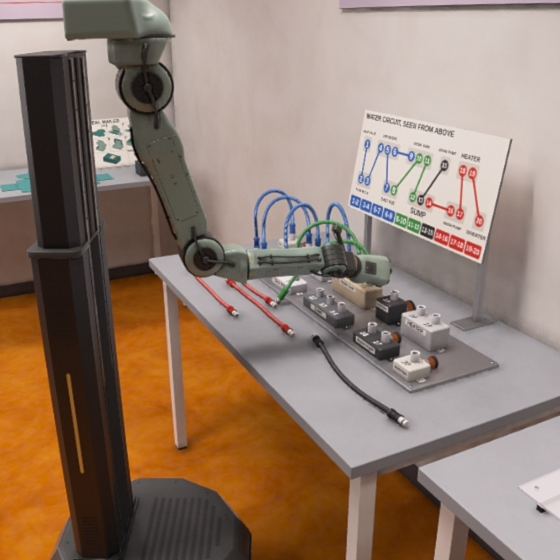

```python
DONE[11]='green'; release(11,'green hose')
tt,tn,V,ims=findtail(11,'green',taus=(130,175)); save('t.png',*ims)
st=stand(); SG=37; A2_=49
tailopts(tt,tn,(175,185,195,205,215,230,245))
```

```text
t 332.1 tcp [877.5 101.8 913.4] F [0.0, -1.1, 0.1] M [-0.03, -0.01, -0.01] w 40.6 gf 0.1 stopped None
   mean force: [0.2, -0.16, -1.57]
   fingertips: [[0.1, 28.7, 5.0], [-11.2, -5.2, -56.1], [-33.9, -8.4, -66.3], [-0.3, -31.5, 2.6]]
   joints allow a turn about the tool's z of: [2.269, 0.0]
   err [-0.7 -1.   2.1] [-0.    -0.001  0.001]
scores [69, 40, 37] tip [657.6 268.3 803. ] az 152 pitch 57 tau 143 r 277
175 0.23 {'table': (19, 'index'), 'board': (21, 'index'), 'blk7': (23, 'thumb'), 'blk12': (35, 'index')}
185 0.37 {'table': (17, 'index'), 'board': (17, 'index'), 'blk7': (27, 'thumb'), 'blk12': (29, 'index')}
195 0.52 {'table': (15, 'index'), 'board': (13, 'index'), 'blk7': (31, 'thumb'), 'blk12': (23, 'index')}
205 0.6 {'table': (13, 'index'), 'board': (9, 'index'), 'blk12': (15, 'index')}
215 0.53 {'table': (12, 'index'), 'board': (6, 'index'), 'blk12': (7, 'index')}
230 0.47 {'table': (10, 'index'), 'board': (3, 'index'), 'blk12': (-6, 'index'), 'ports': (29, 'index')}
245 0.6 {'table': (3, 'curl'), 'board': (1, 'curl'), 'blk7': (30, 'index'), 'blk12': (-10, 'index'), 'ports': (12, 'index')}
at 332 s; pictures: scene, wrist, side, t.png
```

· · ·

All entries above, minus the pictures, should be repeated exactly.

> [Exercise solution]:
```python
DONE[11]='green'; release(11,'green hose')
tt,tn,V,ims=findtail(11,'green',taus=(130,175)); save('t.png',*ims)
st=stand(); SG=37; A2_=49
tailopts(tt,tn,(175,185,195,205,215,230,245))
```

```text
t 332.1 tcp [877.5 101.8 913.4] F [0.0, -1.1, 0.1] M [-0.03, -0.01, -0.01] w 40.6 gf 0.1 stopped None
   mean force: [0.2, -0.16, -1.57]
   fingertips: [[0.1, 28.7, 5.0], [-11.2, -5.2, -56.1], [-33.9, -8.4, -66.3], [-0.3, -31.5, 2.6]]
   joints allow a turn about the tool's z of: [2.269, 0.0]
   err [-0.7 -1.   2.1] [-0.    -0.001  0.001]
scores [69, 40, 37] tip [657.6 268.3 803. ] az 152 pitch 57 tau 143 r 277
175 0.23 {'table': (19, 'index'), 'board': (21, 'index'), 'blk7': (23, 'thumb'), 'blk12': (35, 'index')}
185 0.37 {'table': (17, 'index'), 'board': (17, 'index'), 'blk7': (27, 'thumb'), 'blk12': (29, 'index')}
195 0.52 {'table': (15, 'index'), 'board': (13, 'index'), 'blk7': (31, 'thumb'), 'blk12': (23, 'index')}
205 0.6 {'table': (13, 'index'), 'board': (9, 'index'), 'blk12': (15, 'index')}
215 0.53 {'table': (12, 'index'), 'board': (6, 'index'), 'blk12': (7, 'index')}
230 0.47 {'table': (10, 'index'), 'board': (3, 'index'), 'blk12': (-6, 'index'), 'ports': (29, 'index')}
245 0.6 {'table': (3, 'curl'), 'board': (1, 'curl'), 'blk7': (30, 'index'), 'blk12': (-10, 'index'), 'ports': (12, 'index')}
at 332 s; pictures: scene, wrist, side, t.png
```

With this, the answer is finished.